Мы вышли, и я машинально вынул из-за пояса пистолет. Стал осматриваться, стараясь не думать о том, что мне придется им воспользоваться по прямому назначению. Где-то совсем неподалеку истошно кричала и плакала женщина. На заднем плане не утихала стрельба и яростные крики на местном диалекте – на соседней улице шла ожесточенная перестрелка. Но Джим, пренебрегая осторожностью, сразу бросился во двор и стал ногами распихивать коз. Только тогда я увидел, что там, в углу, забилась маленькая испуганная девочка в национальном платье, сшитом из прямоугольного куска ткани.
– Акоко! – воскликнул Джим и, упав перед ней на колени, сгреб девочку в охапку, что-то приговаривая на местном диалекте.
Это была его дочь. Долго думать, чтобы понять это, не пришлось.

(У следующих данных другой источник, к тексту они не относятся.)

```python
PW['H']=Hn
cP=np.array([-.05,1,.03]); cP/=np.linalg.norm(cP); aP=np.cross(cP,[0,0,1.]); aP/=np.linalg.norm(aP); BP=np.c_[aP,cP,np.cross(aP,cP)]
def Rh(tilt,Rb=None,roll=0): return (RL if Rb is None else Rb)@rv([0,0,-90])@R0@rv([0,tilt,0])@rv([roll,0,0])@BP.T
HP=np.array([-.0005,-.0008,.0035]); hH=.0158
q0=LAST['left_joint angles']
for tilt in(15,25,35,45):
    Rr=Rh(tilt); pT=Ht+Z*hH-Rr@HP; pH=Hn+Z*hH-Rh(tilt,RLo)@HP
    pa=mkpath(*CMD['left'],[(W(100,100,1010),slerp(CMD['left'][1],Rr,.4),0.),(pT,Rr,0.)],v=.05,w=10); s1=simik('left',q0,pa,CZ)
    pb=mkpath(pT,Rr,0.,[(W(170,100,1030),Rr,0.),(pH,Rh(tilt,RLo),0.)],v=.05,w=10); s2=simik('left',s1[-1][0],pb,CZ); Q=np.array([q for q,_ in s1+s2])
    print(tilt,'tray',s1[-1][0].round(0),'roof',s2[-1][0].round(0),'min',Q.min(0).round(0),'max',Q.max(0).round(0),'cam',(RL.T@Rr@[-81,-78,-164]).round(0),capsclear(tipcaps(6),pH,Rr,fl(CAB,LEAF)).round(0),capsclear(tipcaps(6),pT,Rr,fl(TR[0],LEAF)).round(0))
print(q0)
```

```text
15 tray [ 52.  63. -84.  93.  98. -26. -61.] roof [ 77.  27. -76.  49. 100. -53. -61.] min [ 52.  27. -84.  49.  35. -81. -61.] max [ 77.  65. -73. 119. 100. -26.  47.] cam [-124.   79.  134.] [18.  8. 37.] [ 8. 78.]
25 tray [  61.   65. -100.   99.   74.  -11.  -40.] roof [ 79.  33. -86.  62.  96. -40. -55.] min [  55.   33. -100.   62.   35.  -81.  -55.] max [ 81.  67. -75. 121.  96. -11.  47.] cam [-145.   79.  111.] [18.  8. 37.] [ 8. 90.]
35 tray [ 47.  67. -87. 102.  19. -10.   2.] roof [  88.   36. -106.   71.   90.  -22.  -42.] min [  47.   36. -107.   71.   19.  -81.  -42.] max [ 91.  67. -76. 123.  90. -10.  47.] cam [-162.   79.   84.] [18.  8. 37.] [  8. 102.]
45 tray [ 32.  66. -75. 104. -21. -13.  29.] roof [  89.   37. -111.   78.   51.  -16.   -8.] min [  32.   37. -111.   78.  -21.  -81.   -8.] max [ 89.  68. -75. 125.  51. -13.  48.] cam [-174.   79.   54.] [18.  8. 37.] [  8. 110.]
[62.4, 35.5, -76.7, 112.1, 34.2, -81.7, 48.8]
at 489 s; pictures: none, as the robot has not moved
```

Зато крики женщины заставили меня стать чуть более расторопным. Я перешагнул через трупы военных и, выставив вперед пистолет, слегка толкнул ногой дверь. Бесшумно ступил за порог и увидел ужасную картину. Маленькая кухня, в которой прямо на кухонном столе здоровенный чернокожий детина насиловал женщину, а та, видимо, уже почти обессилев в своих попытках вырваться, плакала навзрыд и звала на помощь.
– Убери от нее руки, тварь! – прокричал я, хотя надо было просто выстрелить подонку в затылок.
Африканец сначала замер, а потом, как был со спущенными до колен камуфляжными штанами, так и повернулся ко мне всем корпусом. Видимо, подумал, что я уже не спущу курок, раз не выстрелил сразу, оскалился в кривой ухмылке и медленно потянулся одной рукой к стоявшему у стены «Калашникову».
Я целился ему в голову, но в последний момент понял, что не смогу этого сделать, опустил ствол ниже, направив его мужчине в живот, потом еще ниже и дважды нажал на курок, вогнав обе пули ему в бедро. Просто подумал, что не готов увидеть разлетающиеся по всей кухне мозги. Чернокожий верзила сложился пополам, упал на колени и скорчился на полу, изрыгая проклятья на своем языке. Женщина, не переставая плакать, сползла со стола и, безрезультатно прикрывая руками свою наготу, пыталась отвернуться.